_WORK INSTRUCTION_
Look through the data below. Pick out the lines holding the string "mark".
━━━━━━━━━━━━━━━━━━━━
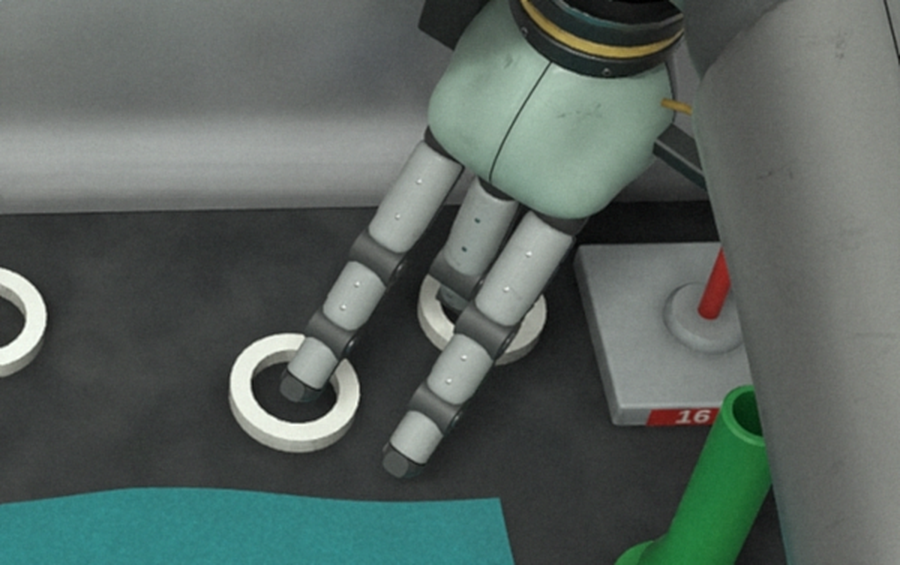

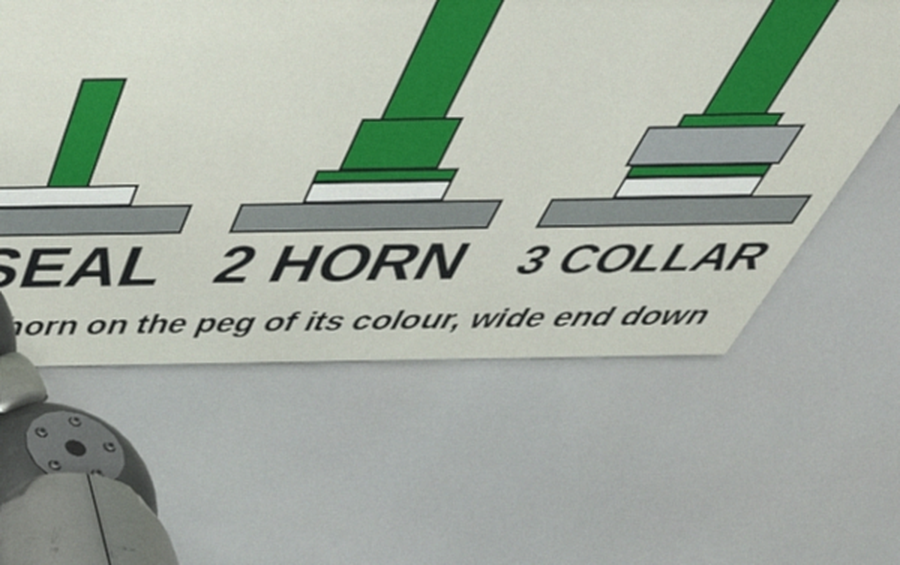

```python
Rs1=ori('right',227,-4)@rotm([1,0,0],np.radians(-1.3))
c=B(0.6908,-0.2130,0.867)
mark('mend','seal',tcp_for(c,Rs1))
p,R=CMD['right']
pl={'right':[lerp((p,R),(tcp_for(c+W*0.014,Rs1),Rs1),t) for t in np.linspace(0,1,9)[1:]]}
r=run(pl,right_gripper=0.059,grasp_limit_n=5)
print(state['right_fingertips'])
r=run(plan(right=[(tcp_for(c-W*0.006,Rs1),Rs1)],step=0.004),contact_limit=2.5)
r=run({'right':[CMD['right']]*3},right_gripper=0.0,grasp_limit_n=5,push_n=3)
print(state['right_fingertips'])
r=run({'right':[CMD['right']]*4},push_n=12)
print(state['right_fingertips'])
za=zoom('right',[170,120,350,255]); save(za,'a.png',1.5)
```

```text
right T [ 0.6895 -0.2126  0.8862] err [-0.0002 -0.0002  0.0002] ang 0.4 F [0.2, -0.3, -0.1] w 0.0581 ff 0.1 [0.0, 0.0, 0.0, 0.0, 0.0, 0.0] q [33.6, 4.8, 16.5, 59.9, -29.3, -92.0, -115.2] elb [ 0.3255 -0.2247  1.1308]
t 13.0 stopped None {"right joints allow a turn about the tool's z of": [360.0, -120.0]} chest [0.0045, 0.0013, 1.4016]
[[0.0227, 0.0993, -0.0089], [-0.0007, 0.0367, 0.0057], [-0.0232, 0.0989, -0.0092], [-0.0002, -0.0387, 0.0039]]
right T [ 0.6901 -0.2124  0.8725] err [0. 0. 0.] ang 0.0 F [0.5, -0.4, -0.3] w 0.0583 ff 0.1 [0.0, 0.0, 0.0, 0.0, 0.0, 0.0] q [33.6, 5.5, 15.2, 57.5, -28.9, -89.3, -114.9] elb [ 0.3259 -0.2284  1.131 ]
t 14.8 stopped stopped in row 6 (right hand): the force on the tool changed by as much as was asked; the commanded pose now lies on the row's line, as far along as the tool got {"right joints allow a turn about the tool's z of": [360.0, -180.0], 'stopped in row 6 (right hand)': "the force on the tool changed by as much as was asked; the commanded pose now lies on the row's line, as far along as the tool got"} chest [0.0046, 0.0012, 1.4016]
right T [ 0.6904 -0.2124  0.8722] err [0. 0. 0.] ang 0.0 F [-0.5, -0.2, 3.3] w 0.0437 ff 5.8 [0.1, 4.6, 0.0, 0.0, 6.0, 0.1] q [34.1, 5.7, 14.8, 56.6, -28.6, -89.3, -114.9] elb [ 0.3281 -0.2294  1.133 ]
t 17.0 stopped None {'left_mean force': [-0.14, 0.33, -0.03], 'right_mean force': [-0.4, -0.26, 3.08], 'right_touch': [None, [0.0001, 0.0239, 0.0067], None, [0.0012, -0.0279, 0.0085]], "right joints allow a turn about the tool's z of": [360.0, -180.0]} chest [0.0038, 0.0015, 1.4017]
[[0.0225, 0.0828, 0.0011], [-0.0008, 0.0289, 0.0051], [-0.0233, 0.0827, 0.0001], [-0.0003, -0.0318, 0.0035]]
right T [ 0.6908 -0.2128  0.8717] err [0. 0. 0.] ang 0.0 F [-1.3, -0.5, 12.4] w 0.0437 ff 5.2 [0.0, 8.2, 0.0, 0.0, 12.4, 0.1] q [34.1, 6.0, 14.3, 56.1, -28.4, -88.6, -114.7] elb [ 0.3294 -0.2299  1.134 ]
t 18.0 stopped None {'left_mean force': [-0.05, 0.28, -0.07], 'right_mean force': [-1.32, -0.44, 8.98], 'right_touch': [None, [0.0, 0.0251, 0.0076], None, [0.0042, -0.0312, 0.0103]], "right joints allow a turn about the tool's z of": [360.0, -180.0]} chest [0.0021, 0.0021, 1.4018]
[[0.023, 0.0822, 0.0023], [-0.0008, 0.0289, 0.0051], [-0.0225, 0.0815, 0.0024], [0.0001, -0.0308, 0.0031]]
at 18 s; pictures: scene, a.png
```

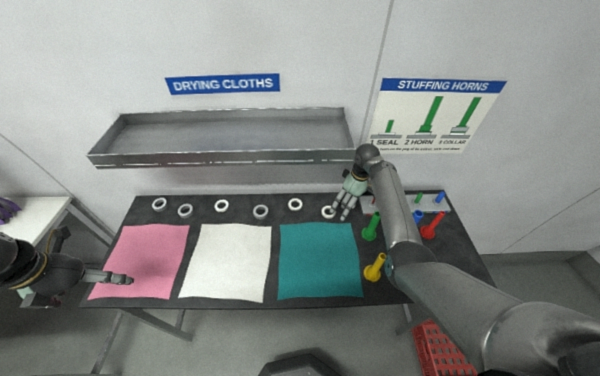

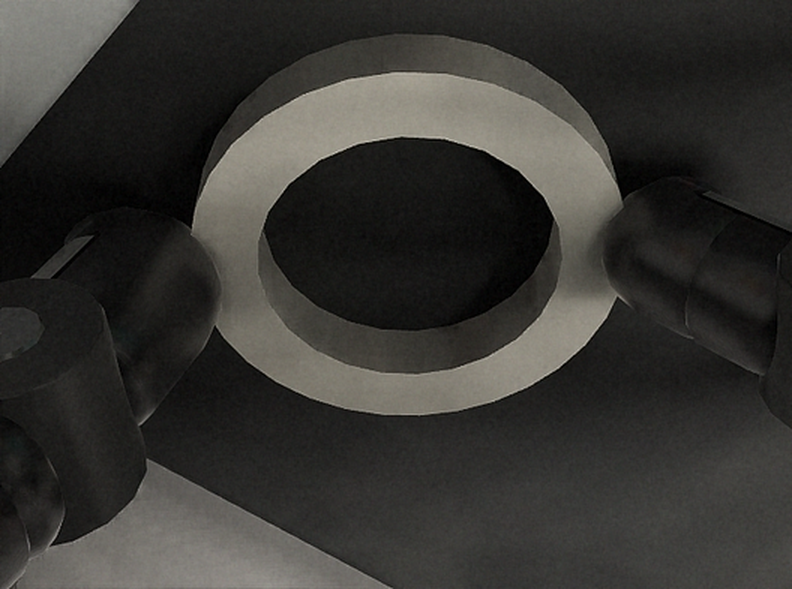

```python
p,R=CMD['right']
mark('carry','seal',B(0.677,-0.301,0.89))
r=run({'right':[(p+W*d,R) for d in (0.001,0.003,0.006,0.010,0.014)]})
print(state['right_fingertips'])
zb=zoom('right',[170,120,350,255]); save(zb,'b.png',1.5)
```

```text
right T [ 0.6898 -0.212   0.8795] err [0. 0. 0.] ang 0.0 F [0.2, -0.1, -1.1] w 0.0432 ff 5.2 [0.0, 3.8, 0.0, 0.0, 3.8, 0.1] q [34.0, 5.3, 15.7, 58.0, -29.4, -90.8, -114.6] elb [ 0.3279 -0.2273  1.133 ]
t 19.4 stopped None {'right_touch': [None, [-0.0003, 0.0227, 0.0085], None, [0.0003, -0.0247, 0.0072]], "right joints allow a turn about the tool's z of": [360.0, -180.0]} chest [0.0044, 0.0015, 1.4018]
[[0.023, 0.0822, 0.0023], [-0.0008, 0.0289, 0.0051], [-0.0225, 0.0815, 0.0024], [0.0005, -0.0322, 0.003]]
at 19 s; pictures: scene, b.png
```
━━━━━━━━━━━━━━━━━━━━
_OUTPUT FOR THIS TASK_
mark('mend','seal',tcp_for(c,Rs1))
mark('carry','seal',B(0.677,-0.301,0.89))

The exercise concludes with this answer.